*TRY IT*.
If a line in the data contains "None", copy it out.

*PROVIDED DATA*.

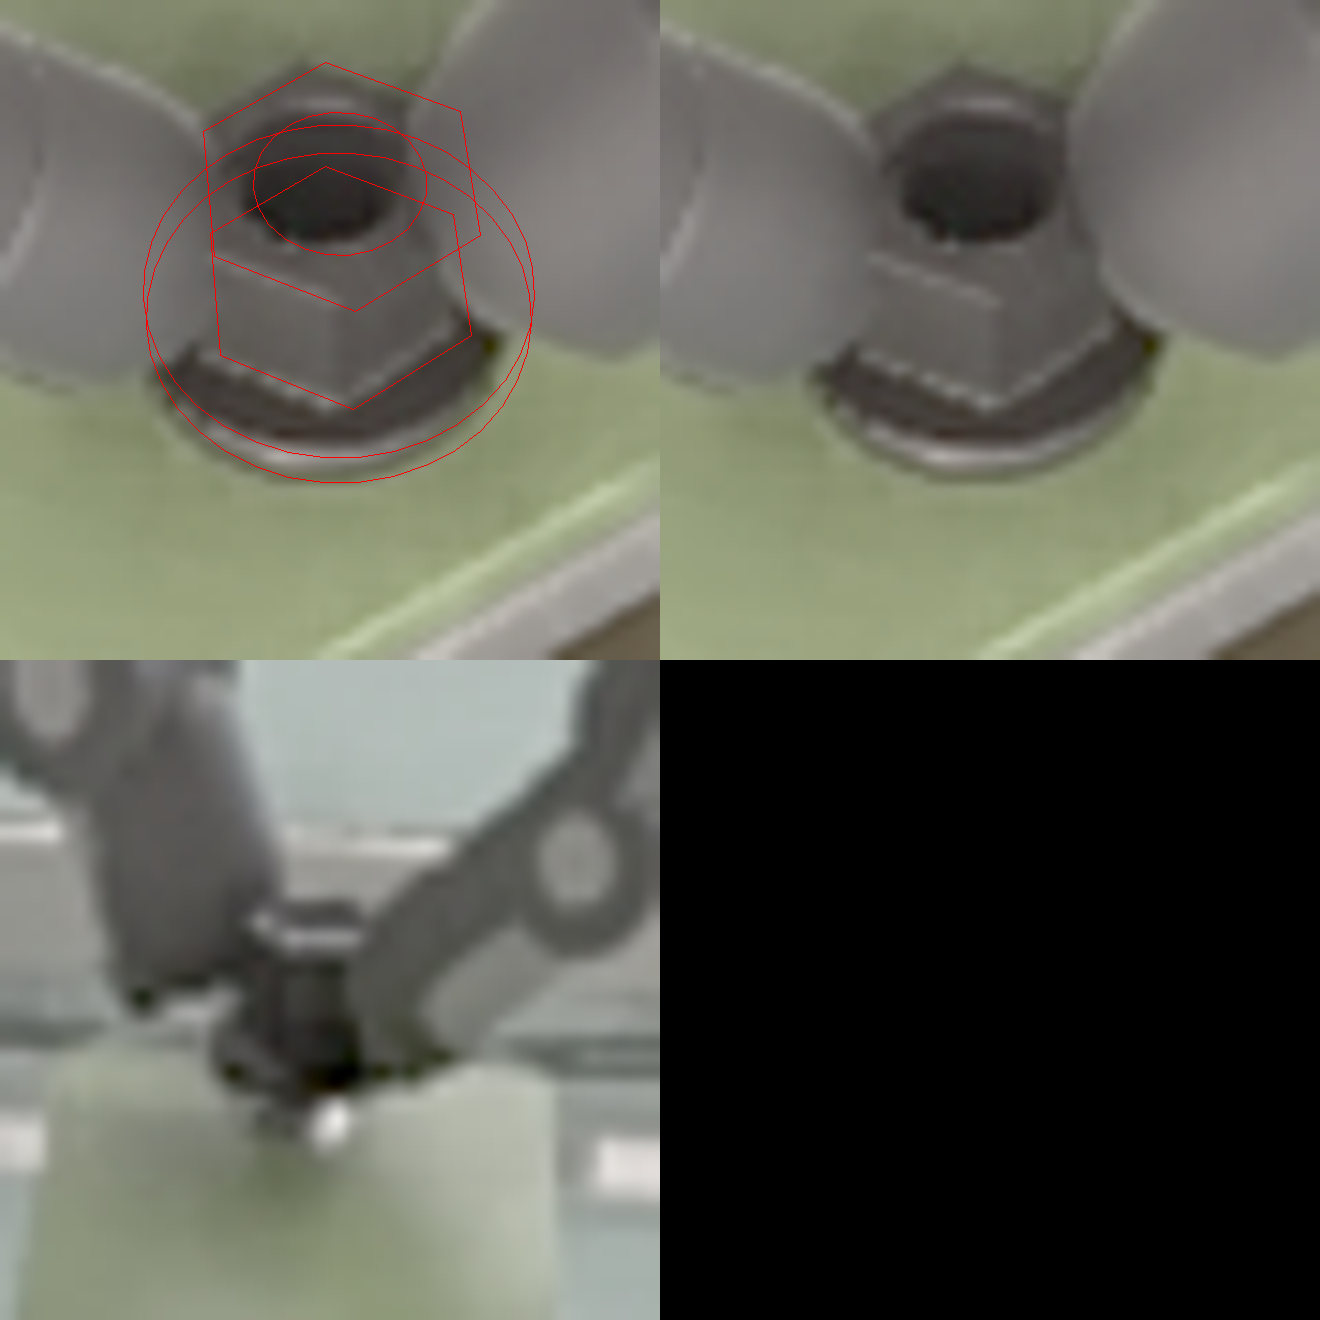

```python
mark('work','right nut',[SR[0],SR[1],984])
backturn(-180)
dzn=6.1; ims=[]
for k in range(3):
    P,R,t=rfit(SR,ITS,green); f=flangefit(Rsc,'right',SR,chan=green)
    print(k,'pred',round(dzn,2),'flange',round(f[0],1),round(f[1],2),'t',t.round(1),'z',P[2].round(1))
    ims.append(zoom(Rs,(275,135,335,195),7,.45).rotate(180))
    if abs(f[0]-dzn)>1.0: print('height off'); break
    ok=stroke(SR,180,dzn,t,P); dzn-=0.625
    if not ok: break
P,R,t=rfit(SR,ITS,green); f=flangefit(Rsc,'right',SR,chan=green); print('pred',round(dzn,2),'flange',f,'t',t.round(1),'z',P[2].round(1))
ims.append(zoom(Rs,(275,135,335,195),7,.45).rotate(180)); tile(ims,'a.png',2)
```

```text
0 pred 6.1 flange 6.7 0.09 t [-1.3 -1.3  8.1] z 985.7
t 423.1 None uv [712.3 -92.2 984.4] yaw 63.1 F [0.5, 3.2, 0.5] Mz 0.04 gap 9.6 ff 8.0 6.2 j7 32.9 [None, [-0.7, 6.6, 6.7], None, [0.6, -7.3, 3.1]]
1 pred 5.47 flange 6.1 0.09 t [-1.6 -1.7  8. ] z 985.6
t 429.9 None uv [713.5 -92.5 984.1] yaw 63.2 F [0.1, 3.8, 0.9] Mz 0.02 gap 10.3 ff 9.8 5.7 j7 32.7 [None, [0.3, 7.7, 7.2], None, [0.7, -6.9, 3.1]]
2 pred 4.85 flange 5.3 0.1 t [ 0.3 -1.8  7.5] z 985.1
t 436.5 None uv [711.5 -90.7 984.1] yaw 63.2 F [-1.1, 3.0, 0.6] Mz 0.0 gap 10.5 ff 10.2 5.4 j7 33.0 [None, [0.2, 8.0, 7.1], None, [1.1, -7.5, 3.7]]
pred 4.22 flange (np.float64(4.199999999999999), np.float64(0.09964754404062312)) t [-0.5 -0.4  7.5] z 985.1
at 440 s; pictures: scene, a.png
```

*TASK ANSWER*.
t 423.1 None uv [712.3 -92.2 984.4] yaw 63.1 F [0.5, 3.2, 0.5] Mz 0.04 gap 9.6 ff 8.0 6.2 j7 32.9 [None, [-0.7, 6.6, 6.7], None, [0.6, -7.3, 3.1]]
t 429.9 None uv [713.5 -92.5 984.1] yaw 63.2 F [0.1, 3.8, 0.9] Mz 0.02 gap 10.3 ff 9.8 5.7 j7 32.7 [None, [0.3, 7.7, 7.2], None, [0.7, -6.9, 3.1]]
t 436.5 None uv [711.5 -90.7 984.1] yaw 63.2 F [-1.1, 3.0, 0.6] Mz 0.0 gap 10.5 ff 10.2 5.4 j7 33.0 [None, [0.2, 8.0, 7.1], None, [1.1, -7.5, 3.7]]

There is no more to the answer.